Glenn - Yay!  You sound like a helpful bunch, and help is what I need (hopefully just the "ideas, mental exercise, and looking for holes" kind of help, and not, you know, the other kind . . .  d* ).  Ah, location.  Sorry I forgot to add that.  I'm in Saskatchewan, Canada.  This means a fairly deep frost line, low rainfall (average 16 inches per year), and bleeding cold winters.  More about what that means later.  As far as expense goes . . . yes.  Building a straw bale chicken coop is going to be expensive, and building a concrete root cellar is going to be expensive.  I'm not entirely clear on whether combining them will make it more or less expensive.  More on that later too.

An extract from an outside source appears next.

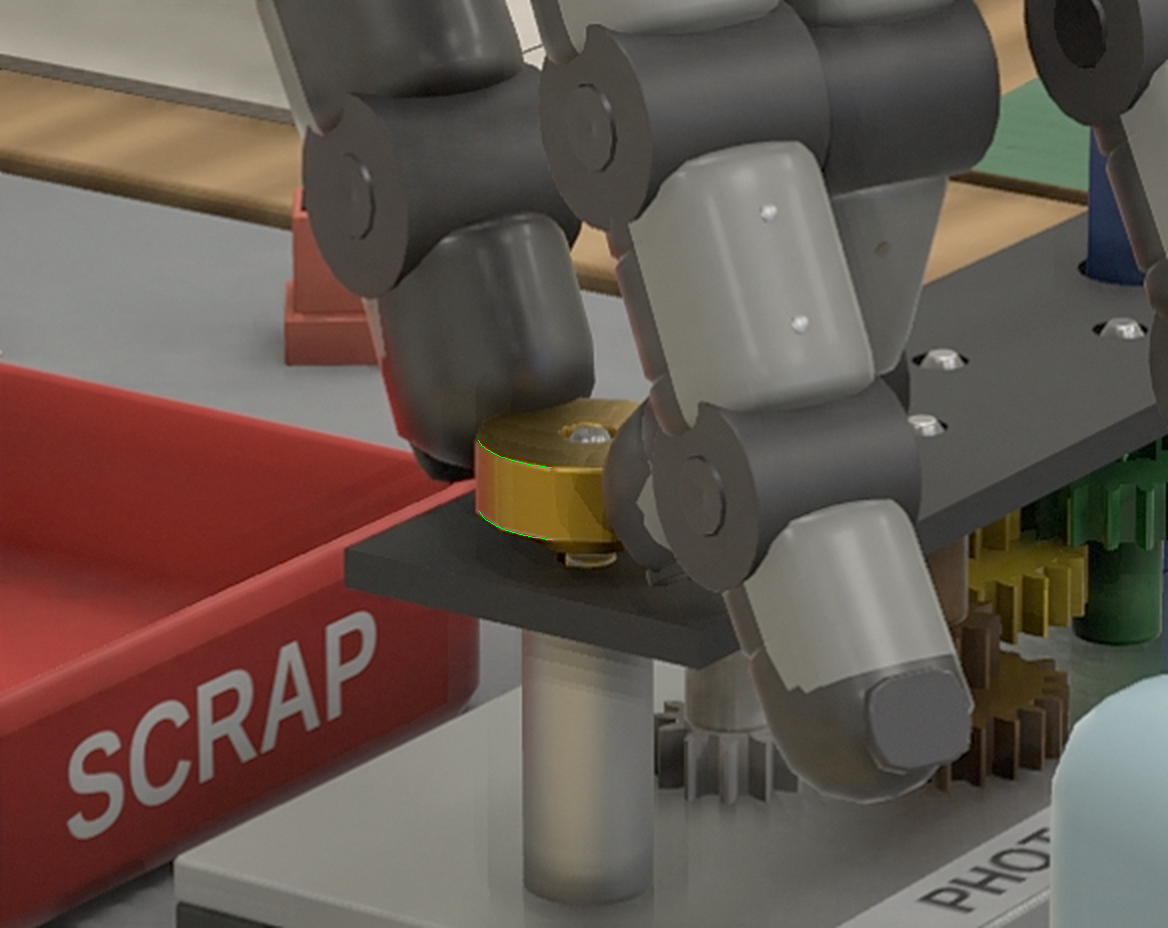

Considerations - Yeah, I didn't really mean it that way, but I thought of it even as I was typing it.  I often curse our language's lack of gender-neutral pronouns.  I guess I could have just said "Give me a break," but then I sounded snarkey and sarcastic (to me).  And if I had just used a made-up pronoun, you would have all decided I was crazy, right?  "Give a zeb a break?"  Or maybe "Give a gam a break?"  Bah!  Anyway, thanks for the welcome!  As to the whole poop thing, my husband originally suggested the entrance be a trap door in the chicken coop vestibule area, but that idea was quickly nixed when I realized the crappy implications.  Thus, the chicken coop will have a ground-level entrance and the cellar will have an underground entrance reached by a stairway.  As long as there are no holes in the floor, there will be no poop infiltration.  Another reason I like the idea of a concrete floor - poured concrete doesn't allow much chicken poop to pass!

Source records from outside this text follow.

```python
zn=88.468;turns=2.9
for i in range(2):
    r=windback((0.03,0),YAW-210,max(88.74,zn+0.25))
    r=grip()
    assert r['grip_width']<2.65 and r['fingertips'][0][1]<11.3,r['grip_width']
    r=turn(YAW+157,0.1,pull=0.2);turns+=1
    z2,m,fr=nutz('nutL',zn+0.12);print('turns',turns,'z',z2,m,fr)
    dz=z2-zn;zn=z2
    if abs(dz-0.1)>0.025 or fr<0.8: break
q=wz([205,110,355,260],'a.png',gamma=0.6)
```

This post is too long, so I'm going to split it into two.

John Raabe

Don't want to be a wet blanket, but here's my first impression.

Just in terms of economics it appears that you are combining two small and usually inexpensive utility structures, each with different needs, into one rather expensive structure without any real benefit to either use.

Perhaps there are space issues? Something else I'm missing?
None of us are as smart as all of us.


hykue

So, compromise.  It seems to me that's the big question: where are compromises being made and are they acceptable?  If they're not, I'll scrap the idea of "stacking" the two buildings and just build them separate.  So, I was thinking to make a list of the advantages and disadvantages of stacking, and see what you all thought.  Maybe I'm brilliant for coming up with the idea or maybe I'll get so bogged down in the extra details that I won't finish either project . . .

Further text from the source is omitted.